Networkpedia.id – Bupati Trenggalek Mochamad Nur Arifin menghadiri acara BAZNAS Award 2024 dan memberikan tantangan baru kepada Badan Amil Zakat Nasional (BAZNAS) Trenggalek.
Ia meminta agar dana zakat yang diterima BAZNAS tidak hanya disalurkan kepada masyarakat, tetapi juga dikelola secara produktif untuk memperluas manfaatnya.
Tantangan ini dilatarbelakangi oleh kondisi demografi Trenggalek yang diperkirakan akan menghadapi aging population, di mana jumlah penduduk lanjut usia lebih banyak dibandingkan penduduk usia produktif.
“Ke depan, penduduk usia produktif harus menopang yang tua dan anak-anak yang belum produktif. Jika tidak dipikirkan sekarang, APBD akan habis hanya untuk kebutuhan sosial,” jelas Nur Arifin, Senin (23/12/2024).

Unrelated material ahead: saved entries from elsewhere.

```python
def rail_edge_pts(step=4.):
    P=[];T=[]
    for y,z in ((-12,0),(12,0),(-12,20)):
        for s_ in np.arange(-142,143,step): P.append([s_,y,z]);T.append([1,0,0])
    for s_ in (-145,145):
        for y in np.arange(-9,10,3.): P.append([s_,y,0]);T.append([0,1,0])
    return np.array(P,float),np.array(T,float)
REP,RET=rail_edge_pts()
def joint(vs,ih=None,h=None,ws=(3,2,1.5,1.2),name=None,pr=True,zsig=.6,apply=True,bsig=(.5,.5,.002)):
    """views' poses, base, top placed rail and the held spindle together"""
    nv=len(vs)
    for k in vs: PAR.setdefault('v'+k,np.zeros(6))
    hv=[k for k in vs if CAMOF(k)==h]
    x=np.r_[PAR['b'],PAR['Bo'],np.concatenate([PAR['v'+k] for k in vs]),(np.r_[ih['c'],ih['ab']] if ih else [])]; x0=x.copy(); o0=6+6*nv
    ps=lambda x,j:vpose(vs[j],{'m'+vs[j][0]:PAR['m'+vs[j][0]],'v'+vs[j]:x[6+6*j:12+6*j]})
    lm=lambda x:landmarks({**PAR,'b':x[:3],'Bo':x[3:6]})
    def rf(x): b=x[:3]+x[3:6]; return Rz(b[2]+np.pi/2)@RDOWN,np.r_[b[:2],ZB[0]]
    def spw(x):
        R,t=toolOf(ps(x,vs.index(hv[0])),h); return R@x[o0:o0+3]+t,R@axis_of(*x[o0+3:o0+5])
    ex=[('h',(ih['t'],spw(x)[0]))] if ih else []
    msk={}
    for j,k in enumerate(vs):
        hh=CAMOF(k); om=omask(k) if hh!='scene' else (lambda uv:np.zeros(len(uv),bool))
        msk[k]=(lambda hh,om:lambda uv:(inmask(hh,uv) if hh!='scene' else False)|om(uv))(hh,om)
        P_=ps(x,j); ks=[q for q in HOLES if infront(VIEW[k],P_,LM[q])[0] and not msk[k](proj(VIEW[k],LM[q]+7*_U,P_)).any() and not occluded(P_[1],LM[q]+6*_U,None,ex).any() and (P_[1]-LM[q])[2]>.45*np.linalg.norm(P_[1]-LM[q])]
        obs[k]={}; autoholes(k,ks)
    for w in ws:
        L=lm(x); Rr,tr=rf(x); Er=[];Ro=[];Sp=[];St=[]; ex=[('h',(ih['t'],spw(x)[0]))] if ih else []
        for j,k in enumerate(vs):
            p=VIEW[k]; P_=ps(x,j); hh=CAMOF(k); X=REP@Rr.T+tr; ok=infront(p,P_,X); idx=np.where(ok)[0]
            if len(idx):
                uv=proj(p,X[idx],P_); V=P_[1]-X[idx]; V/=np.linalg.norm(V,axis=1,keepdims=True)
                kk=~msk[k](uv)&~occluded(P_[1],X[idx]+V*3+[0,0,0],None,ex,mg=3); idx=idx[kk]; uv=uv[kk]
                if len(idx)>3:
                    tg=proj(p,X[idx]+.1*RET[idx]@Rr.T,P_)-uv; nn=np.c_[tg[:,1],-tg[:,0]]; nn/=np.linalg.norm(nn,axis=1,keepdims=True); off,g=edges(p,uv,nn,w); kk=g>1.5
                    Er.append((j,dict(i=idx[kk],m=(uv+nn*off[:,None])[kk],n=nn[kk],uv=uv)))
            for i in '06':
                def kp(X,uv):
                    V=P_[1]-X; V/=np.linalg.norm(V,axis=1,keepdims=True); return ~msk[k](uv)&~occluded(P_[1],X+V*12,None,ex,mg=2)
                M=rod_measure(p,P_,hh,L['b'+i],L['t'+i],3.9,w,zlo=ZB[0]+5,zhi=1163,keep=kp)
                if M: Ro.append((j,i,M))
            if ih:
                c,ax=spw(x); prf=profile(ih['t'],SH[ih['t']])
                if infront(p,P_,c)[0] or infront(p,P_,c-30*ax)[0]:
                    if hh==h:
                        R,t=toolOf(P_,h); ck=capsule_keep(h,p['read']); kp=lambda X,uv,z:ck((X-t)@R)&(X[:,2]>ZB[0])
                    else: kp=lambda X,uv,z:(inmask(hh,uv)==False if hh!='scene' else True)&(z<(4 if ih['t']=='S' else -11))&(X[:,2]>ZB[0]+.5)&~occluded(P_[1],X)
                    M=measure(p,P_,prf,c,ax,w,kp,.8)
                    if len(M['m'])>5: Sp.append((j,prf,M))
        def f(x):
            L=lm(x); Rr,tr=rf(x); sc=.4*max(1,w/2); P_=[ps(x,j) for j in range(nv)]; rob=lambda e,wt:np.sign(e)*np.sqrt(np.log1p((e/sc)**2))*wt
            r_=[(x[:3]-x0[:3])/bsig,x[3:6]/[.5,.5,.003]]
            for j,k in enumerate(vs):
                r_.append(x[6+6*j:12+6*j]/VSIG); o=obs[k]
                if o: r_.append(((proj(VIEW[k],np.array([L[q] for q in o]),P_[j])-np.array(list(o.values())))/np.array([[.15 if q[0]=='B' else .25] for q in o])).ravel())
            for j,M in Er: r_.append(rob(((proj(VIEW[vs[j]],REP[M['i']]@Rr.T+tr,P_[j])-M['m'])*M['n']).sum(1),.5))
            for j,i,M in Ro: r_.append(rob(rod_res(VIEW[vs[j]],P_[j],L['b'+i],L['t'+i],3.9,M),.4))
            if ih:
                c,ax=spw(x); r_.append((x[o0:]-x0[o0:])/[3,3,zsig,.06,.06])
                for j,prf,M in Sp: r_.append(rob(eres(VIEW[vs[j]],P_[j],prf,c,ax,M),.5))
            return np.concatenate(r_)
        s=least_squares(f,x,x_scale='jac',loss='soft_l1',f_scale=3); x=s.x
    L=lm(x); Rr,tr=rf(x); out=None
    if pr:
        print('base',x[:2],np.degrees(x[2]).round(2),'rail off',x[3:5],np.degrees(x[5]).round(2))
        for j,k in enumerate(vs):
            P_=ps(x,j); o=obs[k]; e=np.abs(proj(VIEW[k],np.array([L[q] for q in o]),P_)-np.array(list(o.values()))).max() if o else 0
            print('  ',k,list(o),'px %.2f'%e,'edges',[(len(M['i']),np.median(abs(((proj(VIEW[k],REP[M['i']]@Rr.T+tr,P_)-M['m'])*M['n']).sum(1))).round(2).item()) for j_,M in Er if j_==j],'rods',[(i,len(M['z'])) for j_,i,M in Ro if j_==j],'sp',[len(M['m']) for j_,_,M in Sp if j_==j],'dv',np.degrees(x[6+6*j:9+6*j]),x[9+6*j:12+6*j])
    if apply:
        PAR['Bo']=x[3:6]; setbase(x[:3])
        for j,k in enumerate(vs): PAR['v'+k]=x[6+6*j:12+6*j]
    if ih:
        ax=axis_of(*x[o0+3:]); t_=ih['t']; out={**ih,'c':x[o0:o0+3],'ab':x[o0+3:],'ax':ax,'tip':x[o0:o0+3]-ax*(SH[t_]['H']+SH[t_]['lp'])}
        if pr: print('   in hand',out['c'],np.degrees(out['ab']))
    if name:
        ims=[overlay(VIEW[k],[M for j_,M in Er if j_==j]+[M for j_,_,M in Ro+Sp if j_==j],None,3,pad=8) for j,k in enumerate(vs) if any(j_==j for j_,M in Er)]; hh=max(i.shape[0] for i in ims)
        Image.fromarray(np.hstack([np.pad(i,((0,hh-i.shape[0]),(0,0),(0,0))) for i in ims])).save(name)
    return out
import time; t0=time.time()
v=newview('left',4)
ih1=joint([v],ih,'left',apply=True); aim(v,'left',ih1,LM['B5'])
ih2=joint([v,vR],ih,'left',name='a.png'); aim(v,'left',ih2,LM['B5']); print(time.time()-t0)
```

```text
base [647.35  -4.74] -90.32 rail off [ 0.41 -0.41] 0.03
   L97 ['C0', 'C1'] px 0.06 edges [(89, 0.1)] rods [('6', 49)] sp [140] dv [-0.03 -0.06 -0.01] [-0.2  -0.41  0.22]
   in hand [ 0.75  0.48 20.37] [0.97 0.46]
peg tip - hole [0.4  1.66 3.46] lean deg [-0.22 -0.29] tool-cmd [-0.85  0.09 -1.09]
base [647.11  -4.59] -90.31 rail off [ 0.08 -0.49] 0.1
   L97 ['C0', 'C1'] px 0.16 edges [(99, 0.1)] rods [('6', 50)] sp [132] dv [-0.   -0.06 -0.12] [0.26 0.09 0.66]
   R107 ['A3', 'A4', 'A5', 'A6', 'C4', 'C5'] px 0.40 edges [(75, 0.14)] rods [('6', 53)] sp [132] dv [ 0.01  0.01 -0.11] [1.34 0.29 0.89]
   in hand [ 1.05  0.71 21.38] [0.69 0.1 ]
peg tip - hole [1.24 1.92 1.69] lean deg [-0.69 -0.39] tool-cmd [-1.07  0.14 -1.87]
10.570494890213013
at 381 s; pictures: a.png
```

Ia berharap BAZNAS dapat merambah dunia usaha melalui program-program yang mendukung kemandirian ekonomi.
“BAZNAS bisa membuka toko berjejaring atau usaha produktif lainnya. Jika hasilnya menjanjikan, keuntungan dapat digunakan untuk menyantuni lebih banyak masyarakat miskin,” ujarnya.
Mas Ipin, sapaan akrab Nur Arifin, juga mengisahkan inspirasi dari negara Arab, di mana hasil wakaf dan zakat digunakan untuk membangun hotel Usman bin Affan di Madinah.
Hotel ini, menurutnya, menjadi contoh sukses pengelolaan dana zakat untuk pemberdayaan ekonomi yang berkelanjutan.Menanggapi tantangan tersebut, Ketua BAZNAS Trenggalek, Mahsun Ismail, menyatakan kesiapannya.
Namun, ia menegaskan bahwa langkah ke arah usaha produktif harus direncanakan secara matang. “Kami siap menyambut tantangan ini, tetapi akan berhitung lebih cermat agar setiap langkah yang diambil tepat sasaran,” tandasnya.
Sebagai lembaga pengelola zakat, BAZNAS Trenggalek selama ini telah menunjukkan prestasi dengan transparansi dan akuntabilitasnya, termasuk meraih predikat WTP dan BAZNAS Award 2024.
Dengan tantangan baru ini, diharapkan BAZNAS Trenggalek dapat terus meningkatkan kontribusinya dalam pemberdayaan masyarakat dan menjadi pelopor inovasi pengelolaan dana zakat.
Langkah strategis seperti ini diharapkan dapat menciptakan dampak jangka panjang, tidak hanya membantu masyarakat miskin secara langsung, tetapi juga mempersiapkan solusi atas tantangan sosial-ekonomi di masa depan.